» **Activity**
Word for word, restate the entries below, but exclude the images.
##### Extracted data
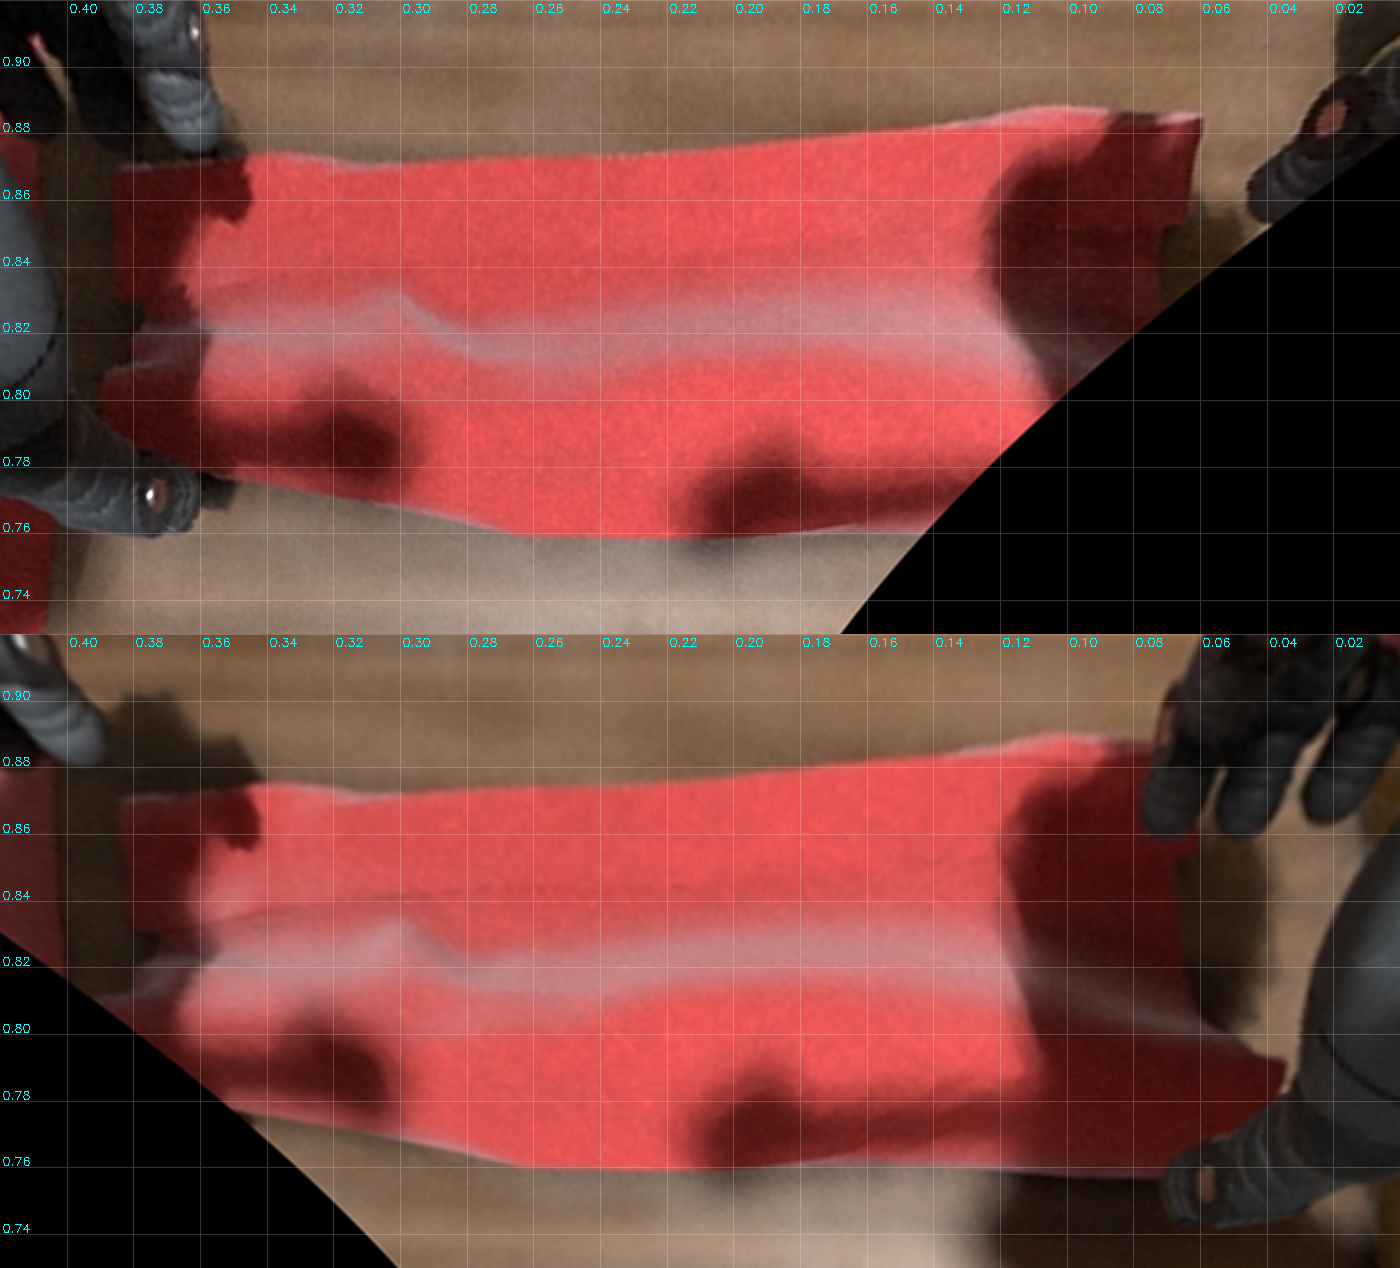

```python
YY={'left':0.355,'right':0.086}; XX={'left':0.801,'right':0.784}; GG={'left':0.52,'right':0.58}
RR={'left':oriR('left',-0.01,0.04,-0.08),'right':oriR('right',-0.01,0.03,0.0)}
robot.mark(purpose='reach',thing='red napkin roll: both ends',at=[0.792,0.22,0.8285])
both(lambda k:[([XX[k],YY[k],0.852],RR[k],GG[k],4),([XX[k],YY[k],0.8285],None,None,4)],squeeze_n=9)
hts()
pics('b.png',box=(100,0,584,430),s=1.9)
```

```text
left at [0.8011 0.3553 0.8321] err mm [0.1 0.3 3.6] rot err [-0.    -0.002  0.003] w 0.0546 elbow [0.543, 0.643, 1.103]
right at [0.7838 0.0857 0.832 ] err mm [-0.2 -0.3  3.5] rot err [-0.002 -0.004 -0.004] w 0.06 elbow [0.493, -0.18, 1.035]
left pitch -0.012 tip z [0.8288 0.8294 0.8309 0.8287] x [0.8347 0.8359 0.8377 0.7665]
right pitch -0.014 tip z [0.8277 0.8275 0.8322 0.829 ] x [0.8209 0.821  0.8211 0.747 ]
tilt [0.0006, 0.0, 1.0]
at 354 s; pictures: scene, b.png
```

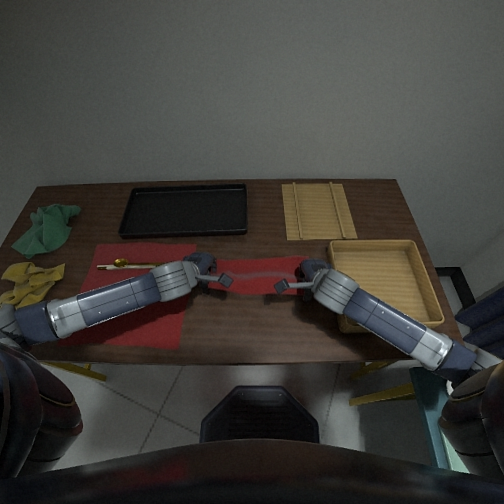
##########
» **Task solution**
```python
YY={'left':0.355,'right':0.086}; XX={'left':0.801,'right':0.784}; GG={'left':0.52,'right':0.58}
RR={'left':oriR('left',-0.01,0.04,-0.08),'right':oriR('right',-0.01,0.03,0.0)}
robot.mark(purpose='reach',thing='red napkin roll: both ends',at=[0.792,0.22,0.8285])
both(lambda k:[([XX[k],YY[k],0.852],RR[k],GG[k],4),([XX[k],YY[k],0.8285],None,None,4)],squeeze_n=9)
hts()
pics('b.png',box=(100,0,584,430),s=1.9)
```

```text
left at [0.8011 0.3553 0.8321] err mm [0.1 0.3 3.6] rot err [-0.    -0.002  0.003] w 0.0546 elbow [0.543, 0.643, 1.103]
right at [0.7838 0.0857 0.832 ] err mm [-0.2 -0.3  3.5] rot err [-0.002 -0.004 -0.004] w 0.06 elbow [0.493, -0.18, 1.035]
left pitch -0.012 tip z [0.8288 0.8294 0.8309 0.8287] x [0.8347 0.8359 0.8377 0.7665]
right pitch -0.014 tip z [0.8277 0.8275 0.8322 0.829 ] x [0.8209 0.821  0.8211 0.747 ]
tilt [0.0006, 0.0, 1.0]
at 354 s; pictures: scene, b.png
```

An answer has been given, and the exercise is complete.